* FTSE 100 down 0.5 pct at close
* Banks buoyant, hit 4-month high
* HSBC near 4-year high on MS upgrade
* Rate-sensitive stocks weigh
* Sky jumps after Fox bid to be probed (Recasts, adds detail and updates prices at close)
By Helen Reid and Kit Rees
LONDON, June 29 (Reuters) - Robust bank and mining stocks helped Britain’s FTSE 100 index outpace European peers on Thursday, caught up in a broad slide driven by concerns over central banks potentially tightening policy.
Britain’s main share index ended 0.5 percent lower, having spent much of the session in positive territory, while euro zone stocks fell 1.7 percent.

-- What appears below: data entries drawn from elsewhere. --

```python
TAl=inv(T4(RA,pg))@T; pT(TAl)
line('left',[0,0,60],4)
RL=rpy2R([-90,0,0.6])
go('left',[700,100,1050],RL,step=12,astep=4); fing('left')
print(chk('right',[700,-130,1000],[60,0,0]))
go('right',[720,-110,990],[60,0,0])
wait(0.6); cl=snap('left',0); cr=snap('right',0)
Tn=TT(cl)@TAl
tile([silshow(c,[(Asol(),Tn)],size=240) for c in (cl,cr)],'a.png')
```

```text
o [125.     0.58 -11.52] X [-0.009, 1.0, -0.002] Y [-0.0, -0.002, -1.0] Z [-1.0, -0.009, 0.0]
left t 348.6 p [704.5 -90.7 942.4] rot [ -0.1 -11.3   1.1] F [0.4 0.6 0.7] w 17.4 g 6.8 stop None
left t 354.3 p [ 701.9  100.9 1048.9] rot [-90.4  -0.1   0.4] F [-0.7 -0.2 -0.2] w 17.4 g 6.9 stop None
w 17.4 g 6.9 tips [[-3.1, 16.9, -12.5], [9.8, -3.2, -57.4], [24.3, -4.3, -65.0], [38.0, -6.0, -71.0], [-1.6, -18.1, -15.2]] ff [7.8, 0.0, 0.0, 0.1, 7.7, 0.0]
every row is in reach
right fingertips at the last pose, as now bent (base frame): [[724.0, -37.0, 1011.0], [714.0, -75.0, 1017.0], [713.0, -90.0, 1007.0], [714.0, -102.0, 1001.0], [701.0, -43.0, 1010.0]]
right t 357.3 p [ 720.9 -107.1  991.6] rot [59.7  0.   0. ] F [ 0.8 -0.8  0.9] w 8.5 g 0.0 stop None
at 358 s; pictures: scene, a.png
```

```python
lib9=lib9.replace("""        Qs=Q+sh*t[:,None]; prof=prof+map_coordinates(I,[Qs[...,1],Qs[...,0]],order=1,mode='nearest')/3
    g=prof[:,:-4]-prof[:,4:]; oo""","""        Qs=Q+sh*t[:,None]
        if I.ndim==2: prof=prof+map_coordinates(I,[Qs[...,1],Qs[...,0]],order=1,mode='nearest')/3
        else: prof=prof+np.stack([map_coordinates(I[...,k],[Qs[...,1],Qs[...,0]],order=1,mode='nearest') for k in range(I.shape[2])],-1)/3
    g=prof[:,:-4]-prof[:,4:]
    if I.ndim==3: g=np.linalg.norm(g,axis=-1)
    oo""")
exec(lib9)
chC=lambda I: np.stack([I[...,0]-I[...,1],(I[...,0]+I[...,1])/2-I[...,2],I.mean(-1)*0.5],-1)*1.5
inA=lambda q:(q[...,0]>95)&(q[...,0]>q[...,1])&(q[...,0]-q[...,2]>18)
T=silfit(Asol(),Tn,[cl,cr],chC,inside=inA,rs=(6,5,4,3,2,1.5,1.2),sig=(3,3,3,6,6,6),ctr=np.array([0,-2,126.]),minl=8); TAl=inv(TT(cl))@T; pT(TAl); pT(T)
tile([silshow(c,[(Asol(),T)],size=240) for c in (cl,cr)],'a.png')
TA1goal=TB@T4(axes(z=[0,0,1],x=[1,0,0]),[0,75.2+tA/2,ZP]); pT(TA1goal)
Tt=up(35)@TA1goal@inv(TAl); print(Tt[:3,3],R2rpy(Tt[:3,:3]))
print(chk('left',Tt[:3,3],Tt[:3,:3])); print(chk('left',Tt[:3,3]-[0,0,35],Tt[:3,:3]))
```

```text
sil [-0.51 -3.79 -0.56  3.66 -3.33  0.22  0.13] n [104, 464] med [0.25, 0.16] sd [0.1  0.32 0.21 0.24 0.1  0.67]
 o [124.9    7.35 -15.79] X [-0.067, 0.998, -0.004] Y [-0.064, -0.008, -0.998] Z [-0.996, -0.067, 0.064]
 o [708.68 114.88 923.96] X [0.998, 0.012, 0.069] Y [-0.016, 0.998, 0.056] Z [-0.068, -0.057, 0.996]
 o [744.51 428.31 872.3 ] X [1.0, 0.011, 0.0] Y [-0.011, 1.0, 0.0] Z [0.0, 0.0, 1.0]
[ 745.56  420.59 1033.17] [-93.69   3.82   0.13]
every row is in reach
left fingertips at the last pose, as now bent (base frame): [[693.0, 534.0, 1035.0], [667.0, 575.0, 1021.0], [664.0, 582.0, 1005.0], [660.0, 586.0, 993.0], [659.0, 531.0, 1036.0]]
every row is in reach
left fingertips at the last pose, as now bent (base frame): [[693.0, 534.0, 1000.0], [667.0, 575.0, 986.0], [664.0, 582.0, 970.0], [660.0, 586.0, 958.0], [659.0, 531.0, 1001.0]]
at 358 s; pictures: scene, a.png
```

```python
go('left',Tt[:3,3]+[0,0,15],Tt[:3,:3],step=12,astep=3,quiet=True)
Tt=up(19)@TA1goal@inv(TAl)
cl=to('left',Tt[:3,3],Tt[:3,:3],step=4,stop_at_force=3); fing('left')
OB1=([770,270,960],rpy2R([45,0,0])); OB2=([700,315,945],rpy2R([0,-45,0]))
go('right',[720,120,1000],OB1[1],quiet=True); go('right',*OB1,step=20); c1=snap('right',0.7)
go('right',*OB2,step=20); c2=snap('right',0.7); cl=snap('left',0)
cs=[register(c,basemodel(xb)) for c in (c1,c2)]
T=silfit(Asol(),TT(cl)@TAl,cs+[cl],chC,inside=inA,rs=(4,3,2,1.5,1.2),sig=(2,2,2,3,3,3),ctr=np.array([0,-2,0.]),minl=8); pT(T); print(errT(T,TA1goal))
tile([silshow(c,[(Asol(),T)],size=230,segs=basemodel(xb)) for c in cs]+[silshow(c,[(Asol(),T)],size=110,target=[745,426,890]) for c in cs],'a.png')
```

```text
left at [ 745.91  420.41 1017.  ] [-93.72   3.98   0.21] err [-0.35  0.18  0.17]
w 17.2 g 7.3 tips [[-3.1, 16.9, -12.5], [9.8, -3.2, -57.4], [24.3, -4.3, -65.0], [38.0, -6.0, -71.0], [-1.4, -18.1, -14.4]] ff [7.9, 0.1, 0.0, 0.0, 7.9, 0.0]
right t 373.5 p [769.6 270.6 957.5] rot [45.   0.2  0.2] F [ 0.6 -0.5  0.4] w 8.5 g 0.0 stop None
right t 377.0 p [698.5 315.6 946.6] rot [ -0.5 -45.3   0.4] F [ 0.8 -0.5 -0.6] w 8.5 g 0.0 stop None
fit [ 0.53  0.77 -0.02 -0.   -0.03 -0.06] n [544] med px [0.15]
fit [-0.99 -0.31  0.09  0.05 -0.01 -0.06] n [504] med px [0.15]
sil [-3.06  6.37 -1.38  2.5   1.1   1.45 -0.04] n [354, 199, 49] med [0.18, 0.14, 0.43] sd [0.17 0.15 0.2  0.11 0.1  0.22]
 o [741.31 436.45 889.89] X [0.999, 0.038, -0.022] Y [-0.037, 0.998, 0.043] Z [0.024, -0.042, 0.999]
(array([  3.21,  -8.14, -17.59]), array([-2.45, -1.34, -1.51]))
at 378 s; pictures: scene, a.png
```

British banks, a sector which would benefit from higher rates, jumped 2.7 percent to a four-month high after the U.S. regulator approved higher dividends and buybacks, sending a ripple effect across financial stocks worldwide.
The Fed approved plans from the 34 largest U.S. banks, including U.S. units of HSBC and Deutsche Bank, to use extra capital for stock buybacks and other purposes beyond a cushion against possible catastrophe.
HSBC was up more than 4 percent to a near four-year high, also boosted by a Morgan Stanley upgrade to ‘overweight’. Analysts said they saw capital return rising up the agenda for the bank, with around $45 billion of surplus by 2019.
“Our work suggests HSBC will be in the top quartile of EU banks for cash returns over the next three years,” said Morgan Stanley analysts.
“HSBC’s weighting towards Asia sets it apart from everything else that’s listed here. I can see why there’s potential for a split where people start looking at HSBC instead of Lloyds, who are far more exposed to Brexit risks,” said Gareth Burchell, partner at Shard Capital.
“HSBC pays a very high dividend which is also attractive.”
Miners Rio Tinto, Glencore, Antofagasta and Anglo American also lent support as copper and gold prices climbed against the weaker dollar.
Shares in broadcaster Sky rose 3.3 percent after the UK government said that it intended to subject Rupert Murdoch’s takeover of the group to an in-depth investigation after finding the $15 billion deal risked giving the media mogul too much power over the news agenda.
Sky’s shares rose on hopes a full investigation could still be averted by concessions over its 24-hour TV news channel.
While the sell-off was broad-based, consumer staples were the biggest weight, with British American Tobacco, Unilever, Reckitt Benckiser and Diageo coming under pressure following more hawkish signals from central banks, including the Bank of England on Wednesday.
The dividends of such interest-rate sensitive stocks look less attractive when rates are expected to rise.
Mid-caps also saw some robust company moves, with hefty losses from JD Sports sending the index down 0.7 percent.
Packaging company DS Smith jumped 8.4 percent, hitting an all-time high after reporting upbeat full-year results and a planned $920 million acquisition of 80 percent of U.S. corrugated packaging firm Interstate Resources.